Bose Suspension System

By on December 24, 2004

That’s right. Bose.

The latest trick coming from the 74 year old Dr. Amar Bose is an active suspension system; the Bose Suspension System. It’s been in development since 1980, and so far they’ve only got it on a 1994 Lexus test mule, but rumor has it that Cadillac may offer the Bose system as an option on an upcoming car.

The proprietary Bose suspension system couples linear electromagnetic motors and power amplifiers with a set of unique control algorithms. For the first time, it is possible to have, in the same automobile, a much smoother ride than in any luxury sedan and less roll and pitch than in any sports car.
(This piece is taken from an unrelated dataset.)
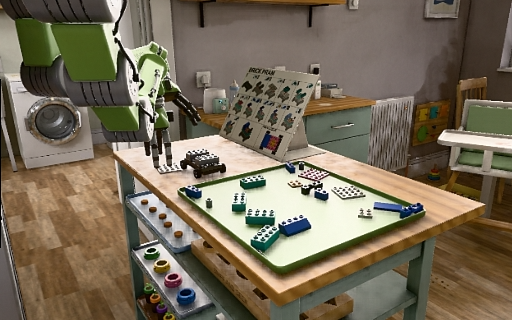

The Bose research vehicle provides superior comfort by gliding smoothly over bumpy roads and superior control by keeping the car body level during aggressive maneuvers.
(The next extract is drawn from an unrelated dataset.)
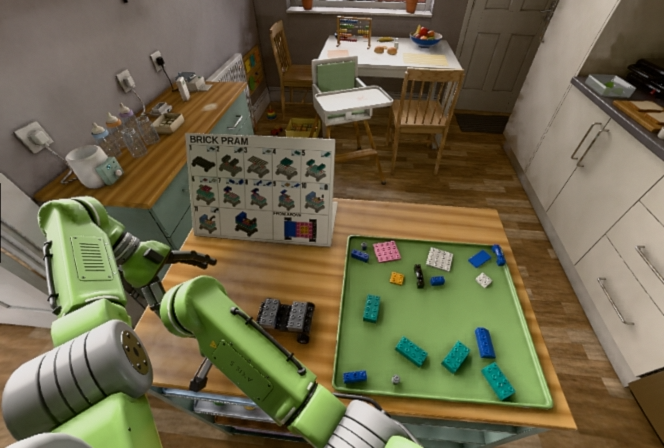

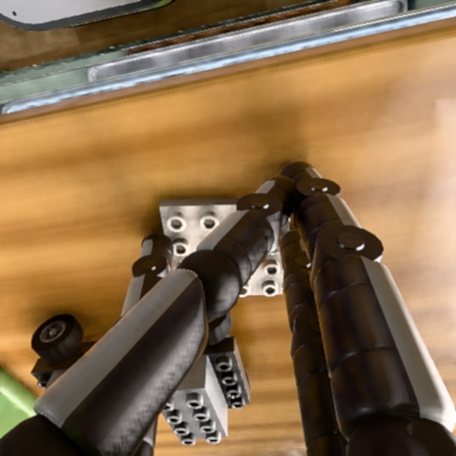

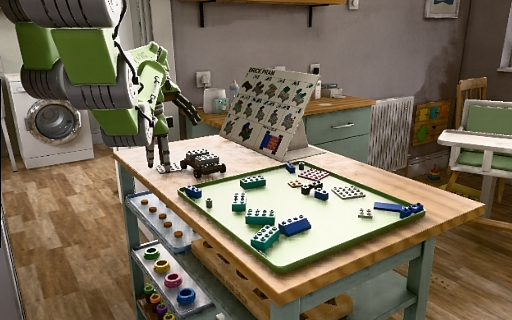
When you think about it, it’s not that much of a stretch for an outfit like Bose to go from speakers to automobile suspensions. A speaker is essentially a linear motor that uses electromagnetism to move a speaker coil to produce sound waves; the suspension Dr. Bose has assembled uses four linear motors that basically use the same principle to keep the car on an even keel, no matter how the driver and road thrash the thing.

We’ve talked about the inherent problems of sophisticated electronic systems in vehicles before, and I don’t think I’d want something like this in my car… At least not until the technology has matured for several years. Stories of Land Rover suspension systems failing at high speeds and causing deadly accidents is enough to make me want to stick with plain old shocks and struts.

The January print issue of Motor Trend has a brief article on it, but a more extensive writeup online, complete with a video of the test mule in action. In the grand finale, the Lexus actually jumps over a 2×6 on edge at 35mph!



  1. That video is amazing. Since there’s NO body roll, I wonder if that puts the tires under more stress in corners. Body roll has a use in that it absorbs from of the cornering force. Without that, I wonder if the tires suck it up.

  2. I don’t think that body roll relieves the tires of any stress, only puts more stress on the two outside tires and less on the inside. The tires take the brunt of the stresses in cornering regardless of how much body roll there is, but keeping the body level would tend to distribute it more evenly between the tires.

  3. hi this is aravind frm india, i am an automobile engineer student, i am very much intrested in this topic active suspension system. The video give is good but CAN ANY ONE HELP ME TO GET THE WORKING MODEL OR THE ASSEMBLY OF THIS TECHINIQUE.